Apparently there is resistance to these proposals from U.S. government officials. Indeed, U.S. FDA international affairs officials such as Dr. Stuart Nightingale and some U.S. State Department officials very aggressively opposed these measures during the May 1998 WHA meetings in Geneva, as did major pharmaceutical companies. We have subsequently met with FDA and State Department Officials to discuss these matters and we believe it is possible to establish a process for WHO consultations that recognize the levels of protections of intellectual property that have already been established in the GATT/TRIPS accords, while providing a context for evaluating implementation of these rights under widely accepted public interest criteria that is not dissimilar to constitutional basis for patent protection in the United States.
We are particularly concerned about disputes that will predictably occur when countries seek to use compulsory licensing to broaden access to AIDS drugs and other important medical therapies. With experts claiming that 13 percent or more of the entire population of some African countries suffer from HIV infection, this is an extremely important issue. Moreover, it is clear that U.S. officials who are involved in AIDS policy need to be briefed and included in policy making on these issues.
Please incorporate also our attached July 28, 1998 comments on health care and intellectual property for the FTAA negotiations. (On the web at: http://www.cptech.org/treaty/ftaa/ftaa-290798.html).
One area where there has been almost no sustained analysis is the rise of various business practices patents. These often involve patents covering routine business practices that use computers or telephones, such as the Franco Modigiliani and Francis Vitagliano patent on the use of a credit card to borrow money from a 401 K pension plan. (United States Patent No.5,206,803, for a "System for enhanced management of pension- backed credit). Certainly better known was the so called e- commerce patent which claimed a legal monopoly on all internet commerce. We are told that pharmacuetical companies are making certain claims regarding marketing practices for pharmacuticals in South Africa. We have asked in a variety of forums that such patents be banned as inappropriate, anticompetitive, and as failing to meet the U.S. public interest standards. We ask for a broader public dialogue on such patents.

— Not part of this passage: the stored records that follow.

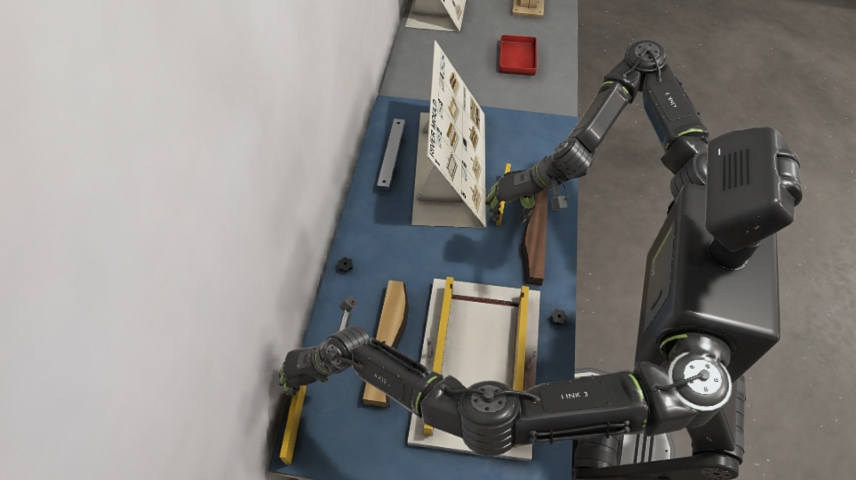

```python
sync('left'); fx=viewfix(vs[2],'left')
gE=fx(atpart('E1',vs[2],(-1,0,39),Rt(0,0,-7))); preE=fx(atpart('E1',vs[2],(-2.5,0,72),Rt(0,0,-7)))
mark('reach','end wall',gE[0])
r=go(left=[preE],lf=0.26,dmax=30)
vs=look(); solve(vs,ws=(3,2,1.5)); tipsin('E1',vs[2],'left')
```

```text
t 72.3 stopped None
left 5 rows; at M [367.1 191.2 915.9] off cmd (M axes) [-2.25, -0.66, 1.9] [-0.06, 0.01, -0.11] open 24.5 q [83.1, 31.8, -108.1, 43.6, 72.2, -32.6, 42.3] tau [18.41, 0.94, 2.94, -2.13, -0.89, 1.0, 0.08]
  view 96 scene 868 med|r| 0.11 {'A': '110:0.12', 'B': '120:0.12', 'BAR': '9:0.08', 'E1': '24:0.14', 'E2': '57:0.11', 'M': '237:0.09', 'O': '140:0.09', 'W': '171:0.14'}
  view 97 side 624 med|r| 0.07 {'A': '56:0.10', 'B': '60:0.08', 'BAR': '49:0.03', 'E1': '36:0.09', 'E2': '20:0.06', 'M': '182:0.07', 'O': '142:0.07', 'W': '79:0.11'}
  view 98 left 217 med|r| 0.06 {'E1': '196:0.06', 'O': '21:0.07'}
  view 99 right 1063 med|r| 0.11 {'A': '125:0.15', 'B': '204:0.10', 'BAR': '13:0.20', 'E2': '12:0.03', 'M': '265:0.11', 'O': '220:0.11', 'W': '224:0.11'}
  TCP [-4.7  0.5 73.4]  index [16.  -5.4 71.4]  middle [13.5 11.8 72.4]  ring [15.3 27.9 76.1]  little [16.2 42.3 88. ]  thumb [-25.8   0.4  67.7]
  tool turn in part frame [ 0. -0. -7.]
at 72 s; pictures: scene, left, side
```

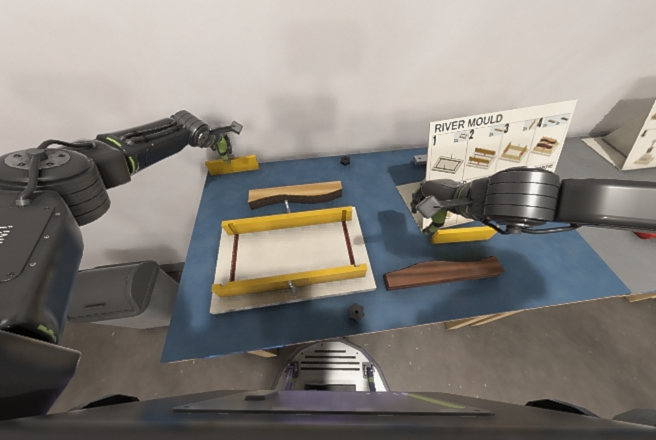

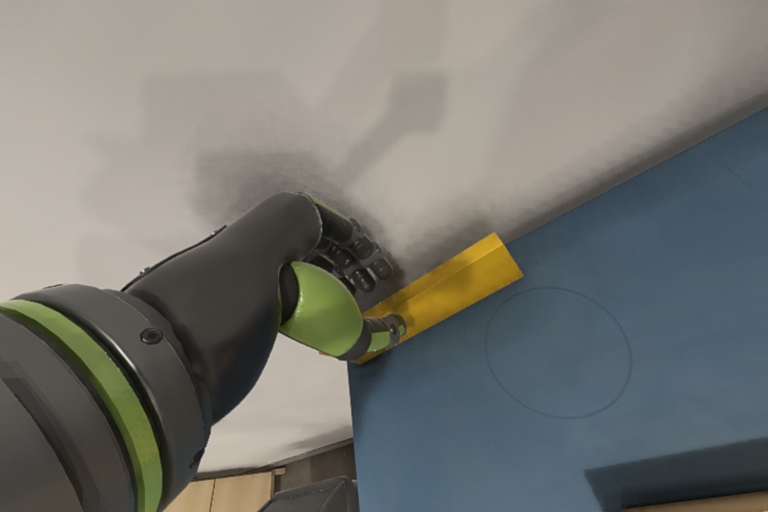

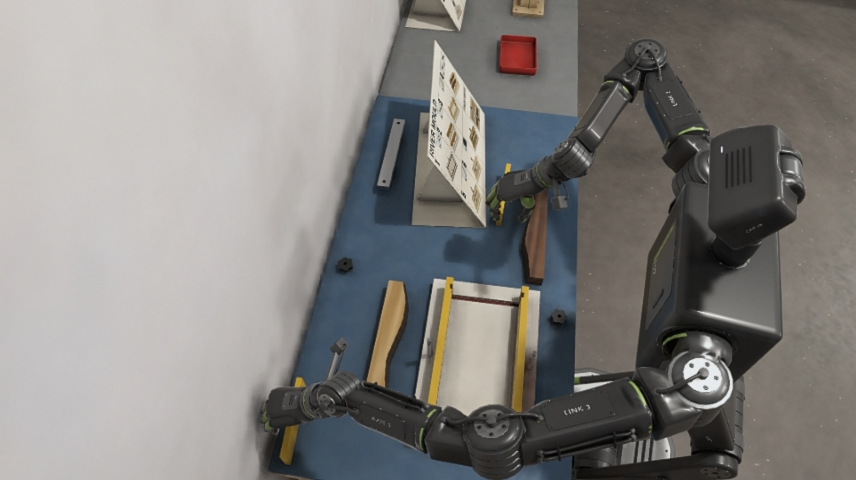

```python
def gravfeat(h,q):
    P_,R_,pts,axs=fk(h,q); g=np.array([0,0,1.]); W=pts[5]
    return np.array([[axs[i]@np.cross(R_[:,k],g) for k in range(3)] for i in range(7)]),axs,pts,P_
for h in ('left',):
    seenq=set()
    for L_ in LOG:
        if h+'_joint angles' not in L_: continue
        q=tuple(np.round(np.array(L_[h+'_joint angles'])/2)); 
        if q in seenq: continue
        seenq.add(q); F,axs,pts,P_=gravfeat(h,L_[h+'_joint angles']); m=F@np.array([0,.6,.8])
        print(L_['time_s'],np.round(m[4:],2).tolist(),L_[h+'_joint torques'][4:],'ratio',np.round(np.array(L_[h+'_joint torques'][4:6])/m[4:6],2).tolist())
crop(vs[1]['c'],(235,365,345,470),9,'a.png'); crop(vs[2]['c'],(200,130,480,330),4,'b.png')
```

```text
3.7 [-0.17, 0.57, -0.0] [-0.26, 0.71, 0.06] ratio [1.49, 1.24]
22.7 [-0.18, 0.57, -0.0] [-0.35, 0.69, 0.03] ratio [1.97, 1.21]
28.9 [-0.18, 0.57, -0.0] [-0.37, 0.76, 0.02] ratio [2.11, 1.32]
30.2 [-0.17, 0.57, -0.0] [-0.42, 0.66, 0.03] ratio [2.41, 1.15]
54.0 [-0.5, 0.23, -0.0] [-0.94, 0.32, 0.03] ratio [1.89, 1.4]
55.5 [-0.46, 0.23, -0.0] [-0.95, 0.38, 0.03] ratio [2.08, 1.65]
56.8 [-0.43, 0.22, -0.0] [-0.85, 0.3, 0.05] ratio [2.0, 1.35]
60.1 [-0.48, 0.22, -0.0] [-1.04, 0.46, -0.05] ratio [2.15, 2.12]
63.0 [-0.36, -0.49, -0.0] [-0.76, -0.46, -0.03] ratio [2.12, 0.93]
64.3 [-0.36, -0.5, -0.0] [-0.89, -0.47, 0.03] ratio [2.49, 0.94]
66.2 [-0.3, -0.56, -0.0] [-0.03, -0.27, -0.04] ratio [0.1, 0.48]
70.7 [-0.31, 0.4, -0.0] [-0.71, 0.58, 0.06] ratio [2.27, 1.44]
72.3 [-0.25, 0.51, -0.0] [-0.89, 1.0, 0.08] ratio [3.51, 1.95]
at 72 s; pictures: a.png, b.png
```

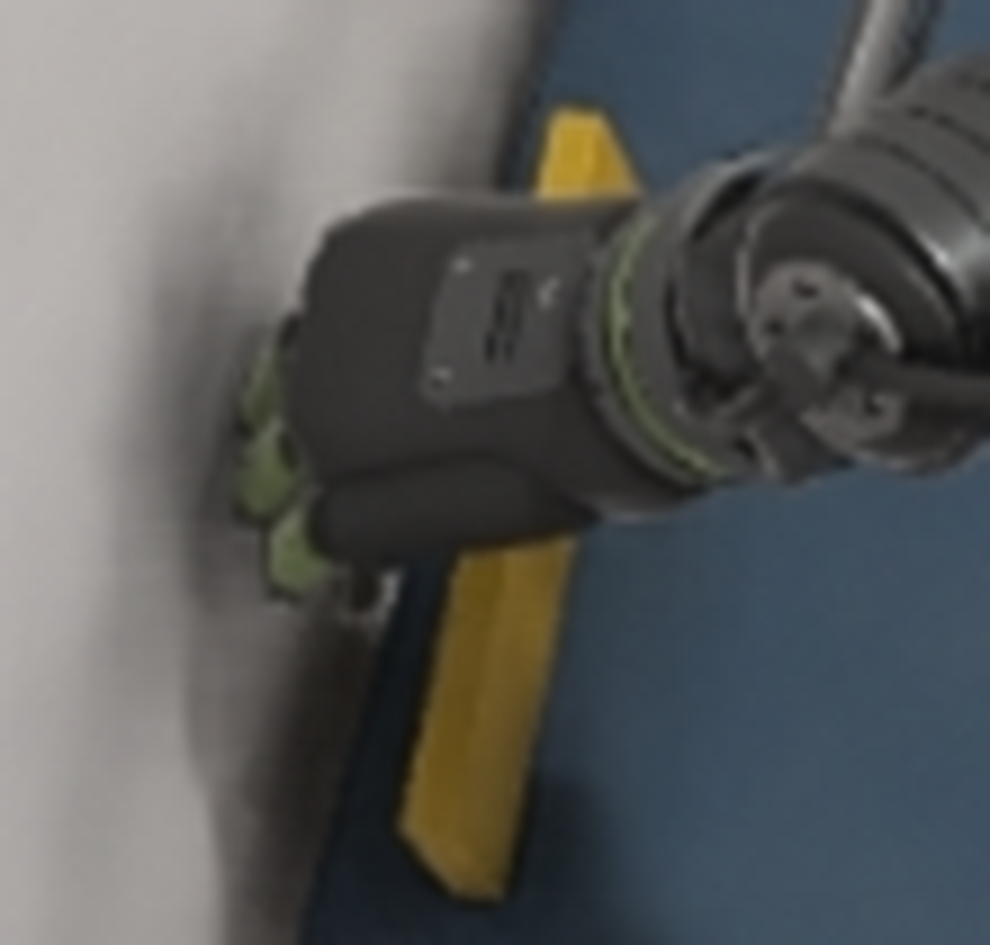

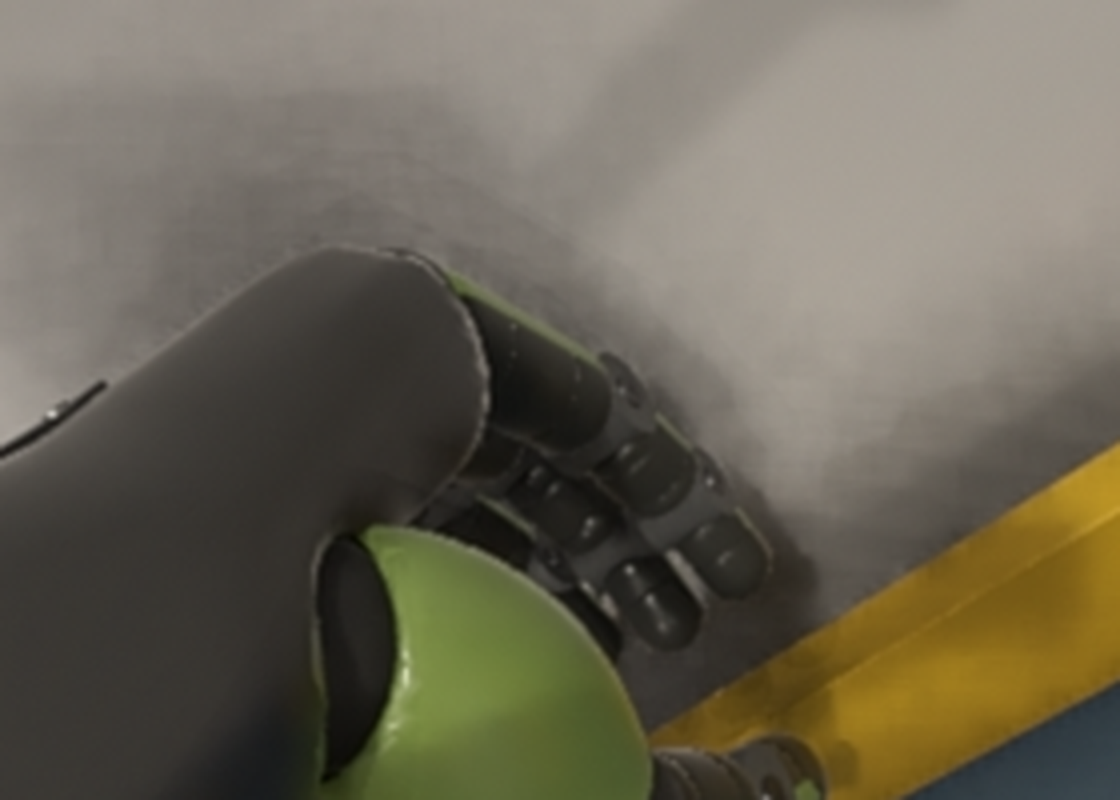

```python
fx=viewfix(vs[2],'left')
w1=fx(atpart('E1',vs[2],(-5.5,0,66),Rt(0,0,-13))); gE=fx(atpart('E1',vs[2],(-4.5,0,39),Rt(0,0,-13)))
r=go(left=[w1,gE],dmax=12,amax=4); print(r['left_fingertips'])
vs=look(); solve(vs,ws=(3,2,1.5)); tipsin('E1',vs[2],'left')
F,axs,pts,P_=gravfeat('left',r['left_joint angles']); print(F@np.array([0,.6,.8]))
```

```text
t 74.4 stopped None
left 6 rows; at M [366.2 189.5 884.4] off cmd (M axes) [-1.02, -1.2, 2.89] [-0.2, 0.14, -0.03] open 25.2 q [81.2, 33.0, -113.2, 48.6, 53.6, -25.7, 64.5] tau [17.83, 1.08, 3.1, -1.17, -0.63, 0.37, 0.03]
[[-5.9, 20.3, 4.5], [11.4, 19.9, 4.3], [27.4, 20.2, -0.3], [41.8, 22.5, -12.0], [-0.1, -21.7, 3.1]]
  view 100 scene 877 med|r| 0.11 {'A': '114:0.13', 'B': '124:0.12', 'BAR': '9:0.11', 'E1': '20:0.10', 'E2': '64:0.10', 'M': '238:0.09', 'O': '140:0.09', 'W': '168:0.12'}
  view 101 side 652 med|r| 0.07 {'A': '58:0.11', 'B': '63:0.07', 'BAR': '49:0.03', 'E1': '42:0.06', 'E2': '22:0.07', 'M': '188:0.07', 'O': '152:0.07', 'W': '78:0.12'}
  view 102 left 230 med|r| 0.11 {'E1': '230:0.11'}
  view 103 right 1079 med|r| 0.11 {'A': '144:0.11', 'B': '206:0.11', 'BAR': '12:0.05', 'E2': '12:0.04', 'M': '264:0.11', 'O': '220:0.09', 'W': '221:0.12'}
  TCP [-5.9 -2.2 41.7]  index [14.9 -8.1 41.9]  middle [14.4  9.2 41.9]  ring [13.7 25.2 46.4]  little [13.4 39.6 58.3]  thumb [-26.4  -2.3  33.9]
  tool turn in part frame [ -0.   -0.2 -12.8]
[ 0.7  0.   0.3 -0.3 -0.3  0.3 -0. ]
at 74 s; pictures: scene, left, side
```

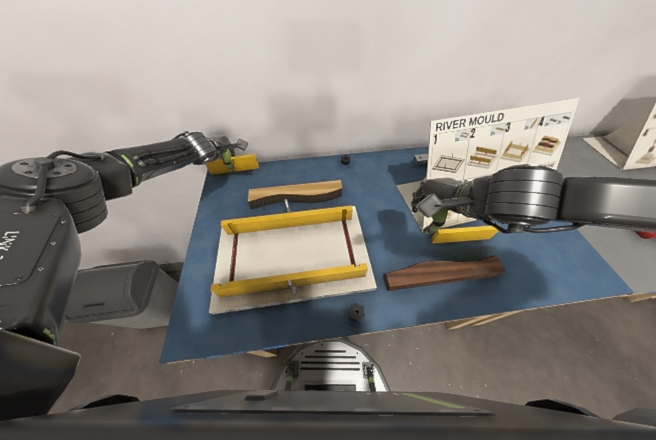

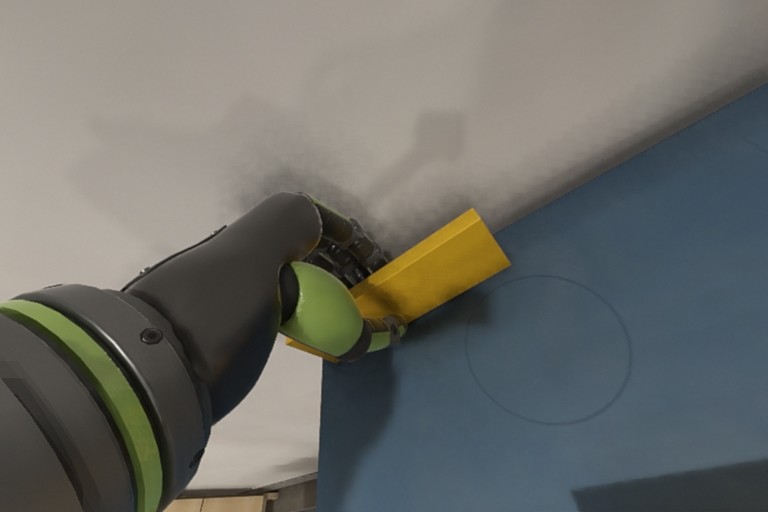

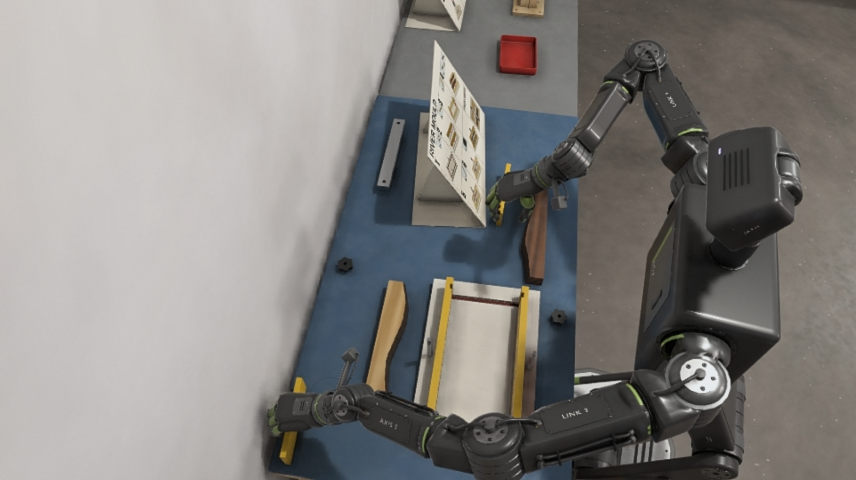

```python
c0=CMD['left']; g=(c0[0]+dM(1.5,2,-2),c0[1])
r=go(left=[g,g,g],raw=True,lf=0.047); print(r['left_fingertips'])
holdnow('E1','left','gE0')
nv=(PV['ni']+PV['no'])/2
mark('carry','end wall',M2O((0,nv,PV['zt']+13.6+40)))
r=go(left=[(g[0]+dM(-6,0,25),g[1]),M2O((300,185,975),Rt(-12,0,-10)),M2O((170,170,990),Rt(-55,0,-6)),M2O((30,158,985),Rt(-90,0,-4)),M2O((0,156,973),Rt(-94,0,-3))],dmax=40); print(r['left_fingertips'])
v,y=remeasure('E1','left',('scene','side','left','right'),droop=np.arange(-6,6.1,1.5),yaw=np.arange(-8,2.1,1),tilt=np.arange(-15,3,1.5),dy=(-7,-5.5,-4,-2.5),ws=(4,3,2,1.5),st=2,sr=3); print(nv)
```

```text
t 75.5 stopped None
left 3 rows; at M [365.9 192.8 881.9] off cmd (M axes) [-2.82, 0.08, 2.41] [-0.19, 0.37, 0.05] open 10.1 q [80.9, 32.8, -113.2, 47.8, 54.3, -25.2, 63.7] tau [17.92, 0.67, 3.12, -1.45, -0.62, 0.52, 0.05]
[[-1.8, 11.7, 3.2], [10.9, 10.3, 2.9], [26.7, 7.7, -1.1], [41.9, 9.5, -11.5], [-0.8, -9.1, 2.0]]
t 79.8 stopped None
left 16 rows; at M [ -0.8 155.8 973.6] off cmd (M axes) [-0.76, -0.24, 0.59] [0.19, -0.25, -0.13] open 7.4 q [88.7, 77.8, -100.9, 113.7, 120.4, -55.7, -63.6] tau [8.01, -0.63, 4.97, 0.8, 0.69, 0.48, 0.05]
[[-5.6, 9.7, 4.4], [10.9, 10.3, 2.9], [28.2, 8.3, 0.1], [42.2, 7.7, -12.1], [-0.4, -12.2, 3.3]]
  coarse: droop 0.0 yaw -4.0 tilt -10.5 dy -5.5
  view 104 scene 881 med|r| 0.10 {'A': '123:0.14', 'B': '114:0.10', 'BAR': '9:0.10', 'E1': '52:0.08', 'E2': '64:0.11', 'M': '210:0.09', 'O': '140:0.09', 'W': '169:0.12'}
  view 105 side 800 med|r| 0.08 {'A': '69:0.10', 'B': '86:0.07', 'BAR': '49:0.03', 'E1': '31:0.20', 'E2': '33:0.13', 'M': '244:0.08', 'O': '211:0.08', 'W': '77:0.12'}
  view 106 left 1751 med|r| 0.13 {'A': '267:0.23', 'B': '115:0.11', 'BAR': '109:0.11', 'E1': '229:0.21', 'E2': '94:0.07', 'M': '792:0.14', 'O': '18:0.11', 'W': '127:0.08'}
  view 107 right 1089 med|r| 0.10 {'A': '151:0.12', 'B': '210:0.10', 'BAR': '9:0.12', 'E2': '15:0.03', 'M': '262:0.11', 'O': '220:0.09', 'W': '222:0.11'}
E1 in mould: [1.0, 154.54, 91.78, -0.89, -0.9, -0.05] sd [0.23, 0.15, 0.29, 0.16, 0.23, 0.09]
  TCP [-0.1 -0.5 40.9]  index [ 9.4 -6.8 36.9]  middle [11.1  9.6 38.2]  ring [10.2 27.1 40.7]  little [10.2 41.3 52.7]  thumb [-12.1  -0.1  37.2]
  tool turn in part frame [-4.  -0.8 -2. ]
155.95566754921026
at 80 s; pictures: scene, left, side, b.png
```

The newly formed Trans Atlantic Consumer Dialogue (TACD) will be creating a working group on electronic commerce. We urge UGS officials to work closely with this working group. CPT is working with several public interest groups on trade and intellectual property issues, and would appreciate suggestions on which USG officials can brief these groups on the various IP related trade negotiations, including the TRIPS review at the WTO, the FTAA, APEC and Trans-Atlantic free trade negotiations and other relevant intitiatives.